Diese Zuschreibungen sind natürlich ähnlich absurd wie Behauptungen, alle Deutschen seien fleißig, alle SpanierInnen seien hervorragende TänzerInnen und alle EngländerInnen könnten nicht kochen.
Hatten sich diese Zuschreibungen allerdings erst einmal in den Köpfen der Eroberer festgesetzt, führte dies zu einer Verstärkung dieser Prozesse. Dies mündete beispielsweise darin, dass für die Aufstellung einer Kolonialarmee nur Angehörige eines angeblich aggressiven Stammes rekrutiert wurden, oder dass nur Kinder eines bestimmten, angeblich "intelligenten" Stammes die Schule besuchen durften.
Diese Bevorzugung hat ihre Auswirkungen bis in die heutige Zeit. In vielen Ländern wurde nur eine bestimmte Volksgruppe, die eine gute Ausbildung besaß, entsprechend bei der Vorbereitung der Unabhängigkeit vorrangig als Träger der neuen Regierung angesprochen und gefördert. Damit wurden das vor den Kolonisierung bestehenden Gleichgewicht zwischen den Stämmen und Völkern empfindlich gestört. Es entstanden Konflikte die teilweise in Bürgerkriege ausarteten.

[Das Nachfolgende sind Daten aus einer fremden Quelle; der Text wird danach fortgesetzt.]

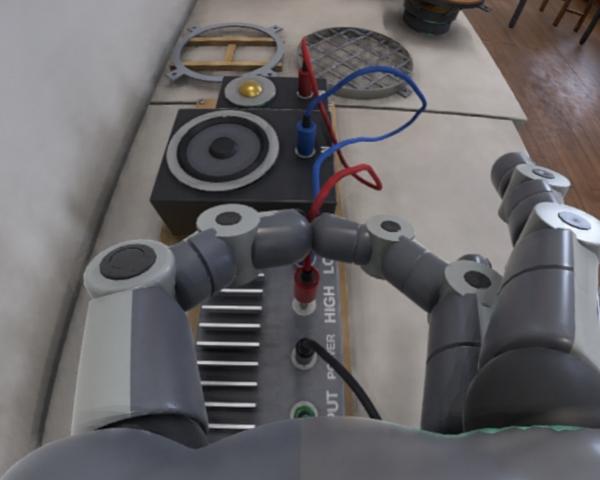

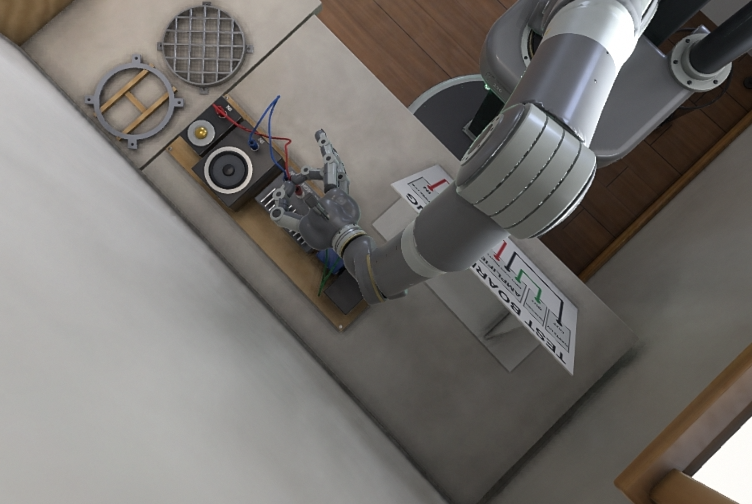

Ein weitere Möglichkeit die sozialen Strukturen zu stören, bestand in der Bevorzugung bestimmter sozialer Schichten. Besonders im späten 19. Jahrhundert und in den deutschen Kolonien war es üblich, die einheimischen Vorsteher eines Dorfes an den Tribut- und Steuereinnahmen zu beteiligen, oder ihnen zwangsverpflichtete ArbeiterInnen zuzuteilen.
Durch diese und ähnliche Maßnahmen konnten die Autoritäten eines Dorfes oder eines Stammes dazu gebracht werden, sich den Kolonialherren zuzuwenden. Andererseits wurde die Wut der Bevölkerung zu einem Teil auf ihr Oberhaupt gelenkt, und nicht auf die Vertreter der Kolonialmacht.

Eine weitere Möglichkeit war, ganze Stämme zum Kampf gegeneinander aufzustacheln, wie es praktisch während der gesamte Geschichte der Eroberung Nordamerikas der Fall war. Sowohl Engländer, als auch Franzosen sicherten sich indianische Verbündete, die einerseits den Europäern einen Teil des Kampfes und der Verluste abnahmen und andererseits das Potential des indianischen Widerstandes nach dem Sieg einer Seite halbierte.
Auch die U.S.-Amerikaner bedienten sich indianischer Scouts, und fast durchgängig der sogenannten "Buffalo-Soldiers", Einheiten freigelassener Sklaven, in den Kriegen gegen die Indianer. Nach den Indianerkriegen verschwanden sowohl die indianischen Scouts als auch die Buffalo-Soldiers, möglicherweise mit einigen Orden behangen, in der Versenkung.